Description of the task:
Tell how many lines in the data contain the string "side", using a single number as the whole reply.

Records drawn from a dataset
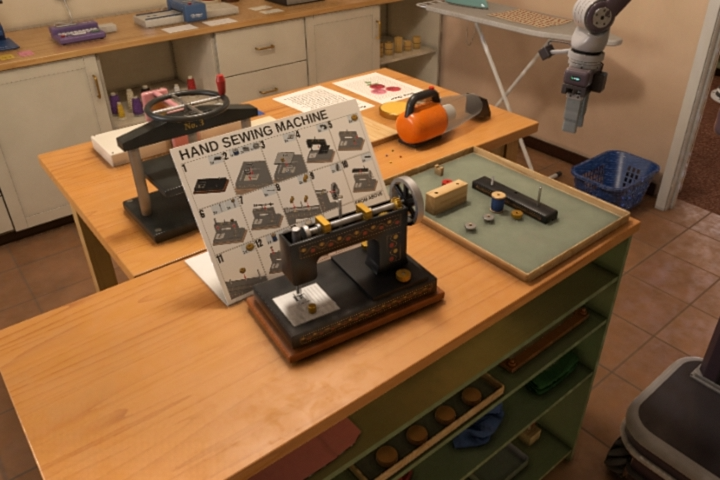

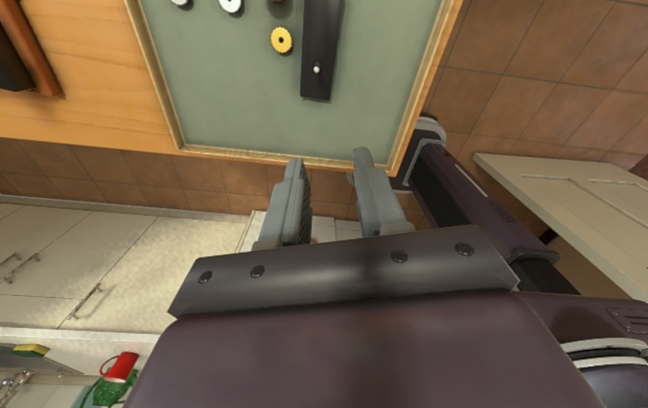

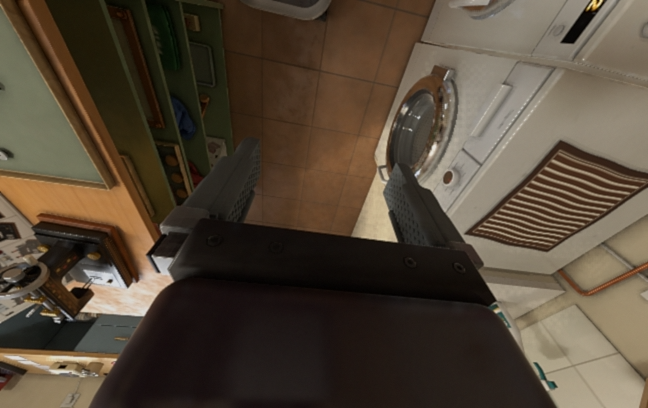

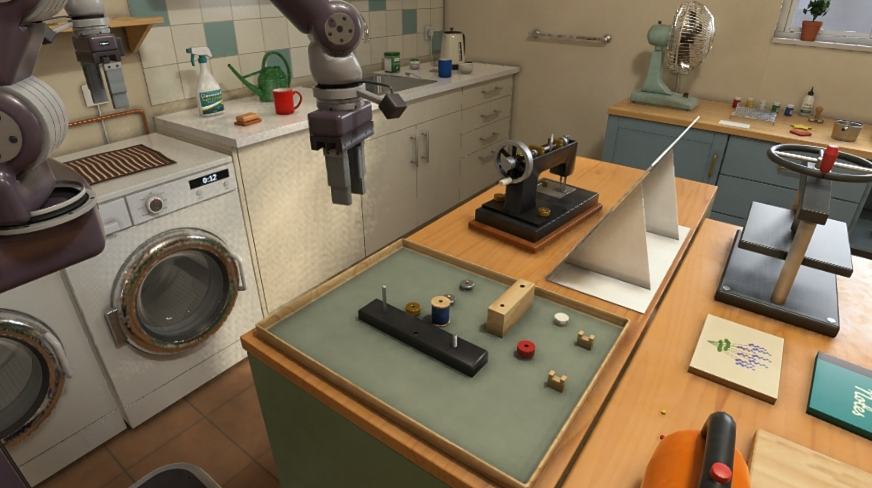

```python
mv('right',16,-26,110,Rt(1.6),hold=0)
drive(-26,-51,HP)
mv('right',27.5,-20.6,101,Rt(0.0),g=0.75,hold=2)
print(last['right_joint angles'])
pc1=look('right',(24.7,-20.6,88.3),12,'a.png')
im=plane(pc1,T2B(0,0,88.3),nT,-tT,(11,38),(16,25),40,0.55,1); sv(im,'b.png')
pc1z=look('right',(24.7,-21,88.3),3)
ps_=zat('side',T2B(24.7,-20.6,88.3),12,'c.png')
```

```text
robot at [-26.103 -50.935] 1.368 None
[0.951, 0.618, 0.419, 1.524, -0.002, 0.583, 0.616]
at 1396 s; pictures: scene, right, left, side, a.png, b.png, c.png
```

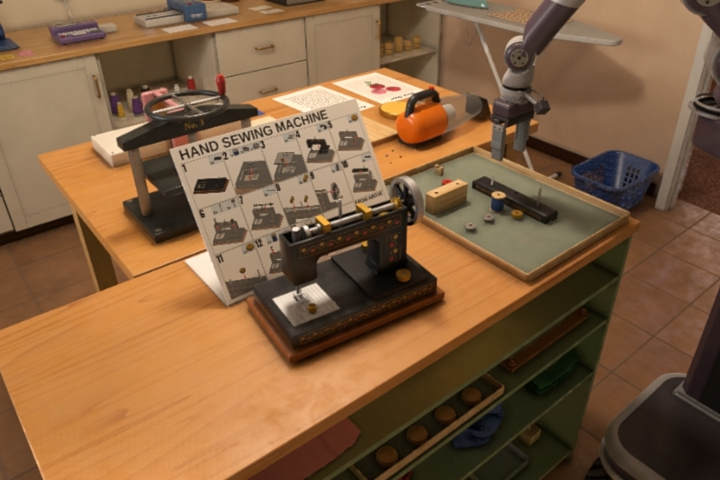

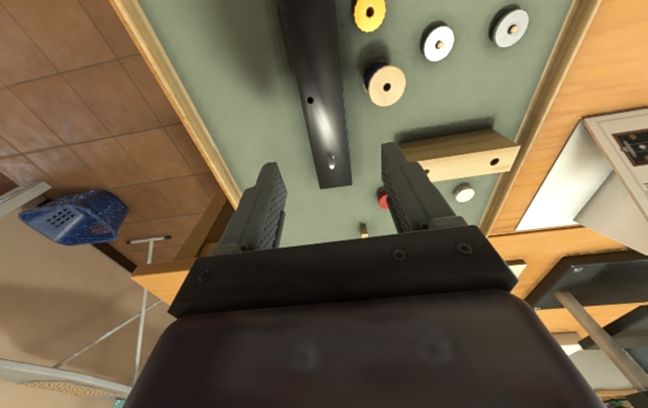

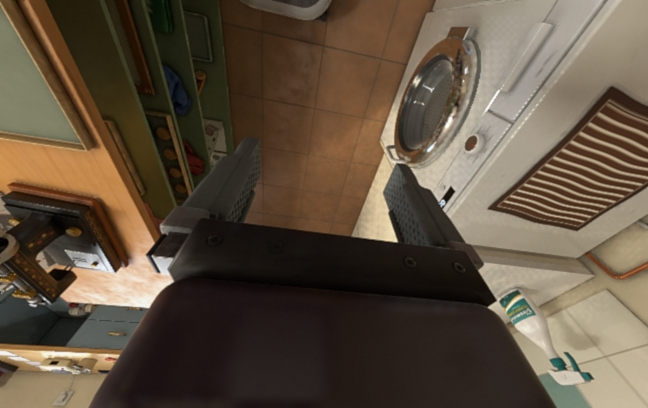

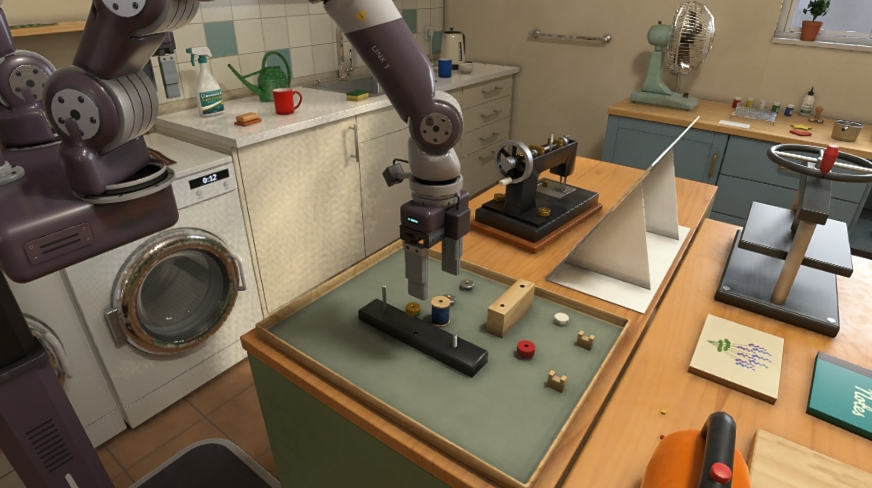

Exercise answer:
2